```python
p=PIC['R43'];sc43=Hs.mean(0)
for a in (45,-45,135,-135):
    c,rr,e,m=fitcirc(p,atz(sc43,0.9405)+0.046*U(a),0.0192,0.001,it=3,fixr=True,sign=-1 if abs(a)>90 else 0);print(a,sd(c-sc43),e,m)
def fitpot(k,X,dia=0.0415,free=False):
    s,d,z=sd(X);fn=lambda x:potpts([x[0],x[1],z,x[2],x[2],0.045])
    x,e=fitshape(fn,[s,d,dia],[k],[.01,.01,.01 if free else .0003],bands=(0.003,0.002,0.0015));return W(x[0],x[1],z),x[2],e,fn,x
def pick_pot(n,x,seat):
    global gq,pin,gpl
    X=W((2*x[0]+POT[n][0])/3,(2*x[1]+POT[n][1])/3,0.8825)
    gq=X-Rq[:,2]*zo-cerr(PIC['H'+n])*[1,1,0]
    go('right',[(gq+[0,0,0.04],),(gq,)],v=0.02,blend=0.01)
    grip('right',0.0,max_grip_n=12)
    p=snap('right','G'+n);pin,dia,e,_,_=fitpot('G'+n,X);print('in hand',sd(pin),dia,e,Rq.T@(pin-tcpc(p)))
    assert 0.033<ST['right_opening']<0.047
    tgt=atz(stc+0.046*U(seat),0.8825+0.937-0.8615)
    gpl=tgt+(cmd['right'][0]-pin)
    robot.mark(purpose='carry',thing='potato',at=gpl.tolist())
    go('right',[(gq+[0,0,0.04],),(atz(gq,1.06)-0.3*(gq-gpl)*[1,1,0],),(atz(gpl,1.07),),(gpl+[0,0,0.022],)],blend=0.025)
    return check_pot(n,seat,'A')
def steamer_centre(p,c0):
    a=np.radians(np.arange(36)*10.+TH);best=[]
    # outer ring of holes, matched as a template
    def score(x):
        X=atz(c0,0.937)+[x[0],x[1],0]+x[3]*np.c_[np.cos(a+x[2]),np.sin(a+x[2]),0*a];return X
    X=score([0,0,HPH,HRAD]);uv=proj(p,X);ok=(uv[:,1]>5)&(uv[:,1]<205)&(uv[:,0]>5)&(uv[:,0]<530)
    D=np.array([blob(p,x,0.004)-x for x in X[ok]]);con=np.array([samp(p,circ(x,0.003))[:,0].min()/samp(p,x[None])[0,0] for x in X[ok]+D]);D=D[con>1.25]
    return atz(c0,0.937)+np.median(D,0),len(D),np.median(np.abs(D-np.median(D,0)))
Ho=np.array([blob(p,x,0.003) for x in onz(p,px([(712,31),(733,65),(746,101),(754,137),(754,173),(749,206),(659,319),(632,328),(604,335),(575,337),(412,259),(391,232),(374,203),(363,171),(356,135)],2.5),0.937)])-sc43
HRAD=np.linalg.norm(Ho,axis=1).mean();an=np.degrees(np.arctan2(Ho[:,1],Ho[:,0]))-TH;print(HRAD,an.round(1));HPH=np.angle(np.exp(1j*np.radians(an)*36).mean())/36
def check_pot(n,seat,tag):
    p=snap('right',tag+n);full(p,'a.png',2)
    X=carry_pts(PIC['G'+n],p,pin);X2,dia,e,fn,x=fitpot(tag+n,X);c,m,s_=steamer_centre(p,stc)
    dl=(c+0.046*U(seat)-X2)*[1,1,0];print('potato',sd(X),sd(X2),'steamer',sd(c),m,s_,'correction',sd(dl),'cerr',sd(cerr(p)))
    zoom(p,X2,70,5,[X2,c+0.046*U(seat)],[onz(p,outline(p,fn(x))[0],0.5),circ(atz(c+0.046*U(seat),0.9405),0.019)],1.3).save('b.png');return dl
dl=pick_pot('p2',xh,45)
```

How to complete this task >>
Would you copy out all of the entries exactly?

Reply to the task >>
```python
p=PIC['R43'];sc43=Hs.mean(0)
for a in (45,-45,135,-135):
    c,rr,e,m=fitcirc(p,atz(sc43,0.9405)+0.046*U(a),0.0192,0.001,it=3,fixr=True,sign=-1 if abs(a)>90 else 0);print(a,sd(c-sc43),e,m)
def fitpot(k,X,dia=0.0415,free=False):
    s,d,z=sd(X);fn=lambda x:potpts([x[0],x[1],z,x[2],x[2],0.045])
    x,e=fitshape(fn,[s,d,dia],[k],[.01,.01,.01 if free else .0003],bands=(0.003,0.002,0.0015));return W(x[0],x[1],z),x[2],e,fn,x
def pick_pot(n,x,seat):
    global gq,pin,gpl
    X=W((2*x[0]+POT[n][0])/3,(2*x[1]+POT[n][1])/3,0.8825)
    gq=X-Rq[:,2]*zo-cerr(PIC['H'+n])*[1,1,0]
    go('right',[(gq+[0,0,0.04],),(gq,)],v=0.02,blend=0.01)
    grip('right',0.0,max_grip_n=12)
    p=snap('right','G'+n);pin,dia,e,_,_=fitpot('G'+n,X);print('in hand',sd(pin),dia,e,Rq.T@(pin-tcpc(p)))
    assert 0.033<ST['right_opening']<0.047
    tgt=atz(stc+0.046*U(seat),0.8825+0.937-0.8615)
    gpl=tgt+(cmd['right'][0]-pin)
    robot.mark(purpose='carry',thing='potato',at=gpl.tolist())
    go('right',[(gq+[0,0,0.04],),(atz(gq,1.06)-0.3*(gq-gpl)*[1,1,0],),(atz(gpl,1.07),),(gpl+[0,0,0.022],)],blend=0.025)
    return check_pot(n,seat,'A')
def steamer_centre(p,c0):
    a=np.radians(np.arange(36)*10.+TH);best=[]
    # outer ring of holes, matched as a template
    def score(x):
        X=atz(c0,0.937)+[x[0],x[1],0]+x[3]*np.c_[np.cos(a+x[2]),np.sin(a+x[2]),0*a];return X
    X=score([0,0,HPH,HRAD]);uv=proj(p,X);ok=(uv[:,1]>5)&(uv[:,1]<205)&(uv[:,0]>5)&(uv[:,0]<530)
    D=np.array([blob(p,x,0.004)-x for x in X[ok]]);con=np.array([samp(p,circ(x,0.003))[:,0].min()/samp(p,x[None])[0,0] for x in X[ok]+D]);D=D[con>1.25]
    return atz(c0,0.937)+np.median(D,0),len(D),np.median(np.abs(D-np.median(D,0)))
Ho=np.array([blob(p,x,0.003) for x in onz(p,px([(712,31),(733,65),(746,101),(754,137),(754,173),(749,206),(659,319),(632,328),(604,335),(575,337),(412,259),(391,232),(374,203),(363,171),(356,135)],2.5),0.937)])-sc43
HRAD=np.linalg.norm(Ho,axis=1).mean();an=np.degrees(np.arctan2(Ho[:,1],Ho[:,0]))-TH;print(HRAD,an.round(1));HPH=np.angle(np.exp(1j*np.radians(an)*36).mean())/36
def check_pot(n,seat,tag):
    p=snap('right',tag+n);full(p,'a.png',2)
    X=carry_pts(PIC['G'+n],p,pin);X2,dia,e,fn,x=fitpot(tag+n,X);c,m,s_=steamer_centre(p,stc)
    dl=(c+0.046*U(seat)-X2)*[1,1,0];print('potato',sd(X),sd(X2),'steamer',sd(c),m,s_,'correction',sd(dl),'cerr',sd(cerr(p)))
    zoom(p,X2,70,5,[X2,c+0.046*U(seat)],[onz(p,outline(p,fn(x))[0],0.5),circ(atz(c+0.046*U(seat),0.9405),0.019)],1.3).save('b.png');return dl
dl=pick_pot('p2',xh,45)
```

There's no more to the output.